Reputation: 325
I am writing a program that takes a Roman Numeral (up to 12 characters) and converts it to a decimal value. I am able to do this conversion successfully and read each value character by character, however my value is always 1000 greater than actual when the inputted string is not 12 characters, which I've determined is due to an extra loop through the evaluate subroutine (if no matches are made, it enters the process for converting M = 1000).
I assume it has something to do with the way I reading the user's string when less than 12 characters. It is my understanding that the read string system call code proceeds until it reaches a '\n' character, and converts that character and the rest of its empty space to 0 characters, so checking if the next character is not equal to 0 should work as I do not expect 0 to be in the user's input. I do realize I can fix my code by jumping to tailLoop if no match is made during "evaluate", but I would like to understand why the code I have currently isn't working.
The following code does not contain much of my program (would be quite long to post in full), only enough to understand the logic processes I am trying to use. This is homework in case it flavors how you want to answer the question.
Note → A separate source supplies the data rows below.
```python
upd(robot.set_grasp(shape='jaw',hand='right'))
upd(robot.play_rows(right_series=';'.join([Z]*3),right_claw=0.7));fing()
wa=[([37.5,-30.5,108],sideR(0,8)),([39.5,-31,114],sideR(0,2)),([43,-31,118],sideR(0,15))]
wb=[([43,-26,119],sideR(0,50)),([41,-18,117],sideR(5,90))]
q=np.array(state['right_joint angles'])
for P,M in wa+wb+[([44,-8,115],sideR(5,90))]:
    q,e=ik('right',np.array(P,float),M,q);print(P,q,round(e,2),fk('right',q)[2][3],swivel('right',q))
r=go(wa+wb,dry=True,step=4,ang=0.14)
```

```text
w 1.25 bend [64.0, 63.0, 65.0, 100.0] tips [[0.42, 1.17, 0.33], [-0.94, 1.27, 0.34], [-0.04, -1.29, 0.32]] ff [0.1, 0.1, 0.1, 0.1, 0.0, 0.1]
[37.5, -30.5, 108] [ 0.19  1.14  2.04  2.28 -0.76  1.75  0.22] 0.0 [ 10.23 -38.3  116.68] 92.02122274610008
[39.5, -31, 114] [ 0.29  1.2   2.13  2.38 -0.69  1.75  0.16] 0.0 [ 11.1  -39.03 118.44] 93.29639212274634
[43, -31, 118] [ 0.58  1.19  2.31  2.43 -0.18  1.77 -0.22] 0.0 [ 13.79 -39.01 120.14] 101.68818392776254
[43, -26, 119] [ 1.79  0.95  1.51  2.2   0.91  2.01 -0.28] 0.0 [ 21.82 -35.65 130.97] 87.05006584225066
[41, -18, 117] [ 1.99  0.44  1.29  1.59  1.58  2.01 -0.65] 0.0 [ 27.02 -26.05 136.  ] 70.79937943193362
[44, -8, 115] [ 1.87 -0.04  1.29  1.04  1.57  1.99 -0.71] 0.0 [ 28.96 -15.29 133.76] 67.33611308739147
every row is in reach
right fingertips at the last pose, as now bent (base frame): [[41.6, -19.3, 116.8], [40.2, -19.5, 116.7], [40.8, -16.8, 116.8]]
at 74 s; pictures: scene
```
# Program to translate Roman Numerals to decimal values
.data
numeralString:
.space 13
# End Strings
.text # Begin Program
.globl main
main:
li $v0, 8 # read string from user at next syscall
la $a0, numeralString
li $a1, 13
syscall
la $t0, numeralString # take input string and store in $t0
move $t1, $t0 # creating a copy of base register
lb $t2, 0($t0) # loads first byte (character) into $t2
jal evaluate # calls evaluate subroutine. String passed via $t0 (first byte/character specified in $t2)
# interger value returned via $v1
li $v0, 1 # print result value from $v1 at next syscall
move $a0, $v1
syscall
exit: # Exit Program in next syscall
li $v0, 10 # exit program in next syscall
syscall
evaluate: # matches numeral in string to correct subroutine
lb $t3, 1($t0)
beq $t2, 'M', mChar
mChar:
addi $v1, $v1, 1000
# beq $t3, 'C', cSlot
j tailLoop
tailLoop:
move $t2, $t3 # $t2 now holds next character of string
addi $t0, $t0, 1
bnez $t2, evaluate # Go back to evaluate if next character exists
jr $ra
Upvotes: 0
Views: 1498
Reputation: 4961
It is my understanding that the read string system call code proceeds until it reaches a '\n' character, and converts that character and the rest of its empty space to 0 characters
No.
If you look at the spim source code, you'll see that the read_input
function which is called in case of a syscall
Simulate[s] the semantics of fgets (not gets) on Unix file.
A newline character makes fgets stop reading, but it is considered a valid character by the function and included in the string copied to str.
This is confirmed by examing the spim code.